Recently I had “pleasure” to update SBT to newest version in our projects. You may think this is simple process but that is not true. So why bothering with that? Well it is always good to be up to date, especially when SBT is rapidly evolving and there are a lot improvements across the versions, it is faster and easier to use.

The problems I have encountered when working on updating SBT (if you planning to do something like that here will be the list you may potentially encounter!):

  • Plugin incompabilities. The old plugins may be not compatible with new version of SBT - the one I struggled a bit was sbt-assembly plugin. New SBT introduced concept which is called auto plugins - which simplifies creation of build script. But well it didn’t make it easier for old configuration - basically the old configuration had to be removed. In my opinion it is bad the build got broken, but I had to live with it.
  • Dependencency incompabilities - the way Scala handles compilation and dependency management makes it problematic for Scala dependencies. The Scala version is part of dependency path (because of compability issues between different Scala versions) so if your dependency wasn’t compiled in given Scala version, thus prepared for SBT you are using you might be out of luck. For example Play framework is problematic.
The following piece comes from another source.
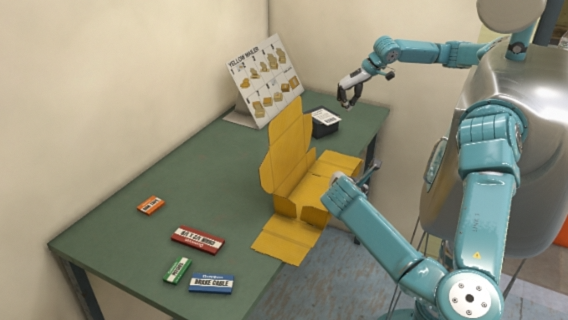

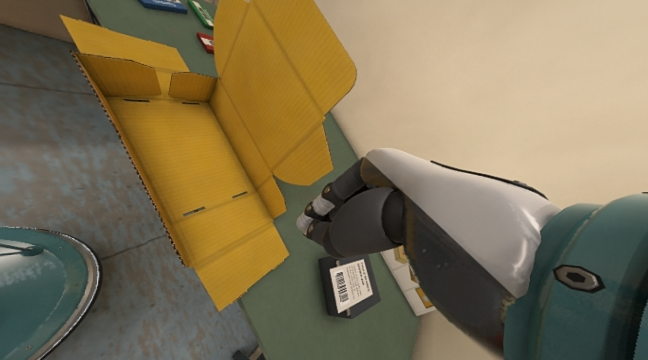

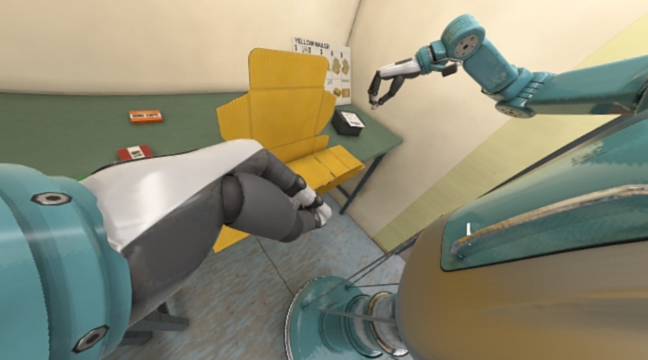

You couldn’t update to newer SBT without updating Play. Other way around is true actually as well - if you needed to update Play framework you would have to update SBT version as well! Madness - the build tool shouldn’t break your dependencies. Causing a lot of pain. I believe if one is working on Scala projects this may be even bigger problem than it was for me.
  • Changes in ops scripts. Updating Play to newer version has another impact of the update process (not counting the required code changes and testing) - Play distro is placed in another folder in the project structured. This means the scripts on the server will have to change and if the same scripts are being used for dev and prod pipelines it can be nasty.
  • Weird multi project behaviour. We had multi project build files. Unfortunately there was no “root” project configured. By “root” project I mean project attached to “.” path. If this is the case, new SBT creates artificial “root” project on its own. For some reason it caused issues with detecting classes to run. And made “root” variable reserved :(. Why changing something which works?
  • Test running. Simply the JUnit tests weren’t properly ran - there were issues with tests runners. It was fixed in newer version, but could be misleading. Possible to miss those couple of Spring tests from whole suite.
  • Last but not least, my favourite - class loader issue, breaking Mockito. When tests are invoked in new SBT during the tests class loader of test is different than one used to load the classes. It makes spying on the anonymous inner classes not possible - the Java complains when new dynamic class is loaded. Strange thing spying on non anonymous inner classes works fine, so there has to be subtle difference. I have even opened the issue on Mockito’s GitHub, but looks my solution is not good enough. Crazy stuff, caused by SBT upgrade, had to be find and fixed.

Probably there were some other minor issues I already forgot, but those are most important problems which will take you some time to pinpoint and fix. So be aware when planning update to newest SBT (especially from 0.12.x version!). It won’t be straightforward.